Las noticias y la depresión
El martes estaba en Londres tomando un café con un eminente diplomático británico retirado. Me comentaba que un problema perenne de los gobiernos de los países ricos tiene que ver con la televisión; con la inmediatez que se transmiten las imágenes de los horrores en los lugares más remotos. Esto se traduce en que se exija una reacción inmediata; que se acuda -y ya- al lugar de la masacre o de la guerra y que se resuelva, para que (más allá de aliviar el sufrimiento de las víctimas) los televidentes de los lugares tranquilos del mundo se dejen de afligir. Otra consecuencia de tanta penetración mediática global, observó el venerable ex diplomático, es que somos menos felices. Constantemente en los telediarios nos asaltan imágenes de los desafortunados, haciéndonos sentir culpables y menos capaces de disfrutar de la suerte que nos ha tocado.
Me pareció una provocadora reflexión. En la Edad Media la gente no tenía ni idea de lo que ocurría a una distancia de más de cinco kilómetros de donde vivía.
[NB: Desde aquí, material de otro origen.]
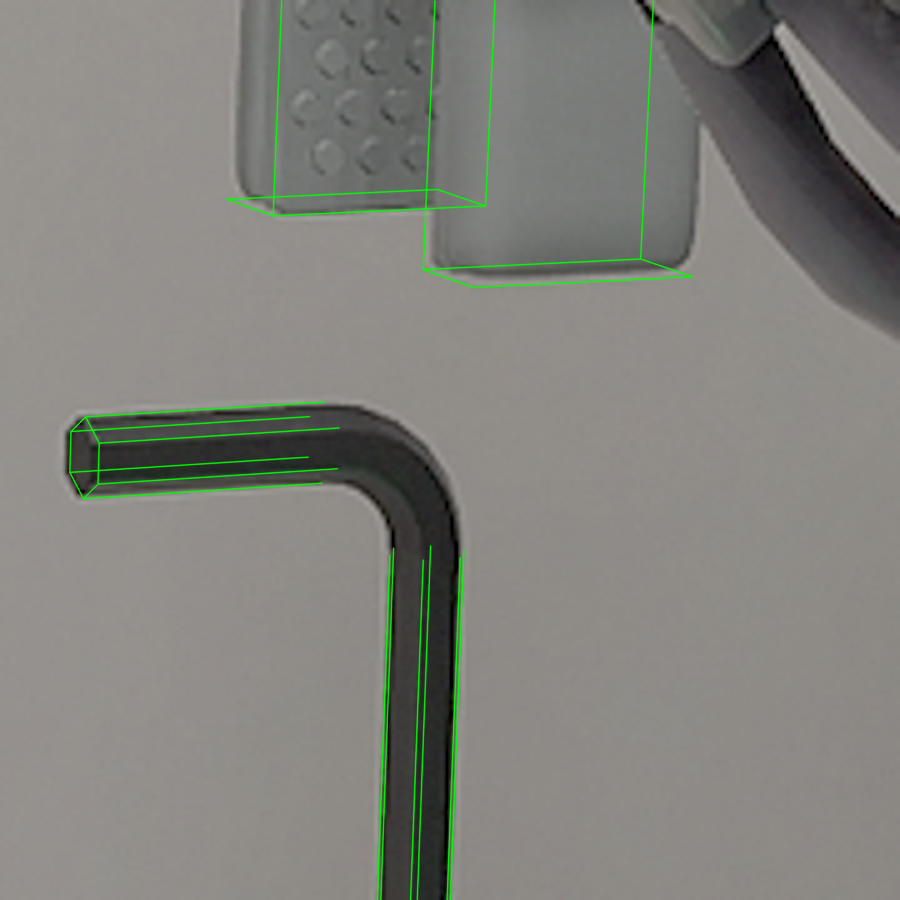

Si se contaban entre los que les iba bien, su visión de la condición humana hubiera sido menos pesimista que la que probablemente tendrá hoy un abonado a CNN del plácido municipio de San Sebastián de los Reyes. Cultivaban sus tierras sin la más mínima idea de que en 1383, por ejemplo, Tamerlán, el conquistador mongol, había enterrado vivos a 2.000 soldados enemigos y decapitado a 5.000 más para después construir una pirámide con sus calaveras.
El otro argumento es que si no nos enterásemos de estas cosas, si la televisión y la radio y los diarios no existieran, los tiranos de hoy serían incluso más malos de lo que son. Creo que en esto el antiguo diplomático estaría de acuerdo. Si el precio de que el mundo sea un poco menos malo es que los afortunados de la tierra nos tengamos levemente que deprimir de vez en cuando, pues adelante. Paguémoslo.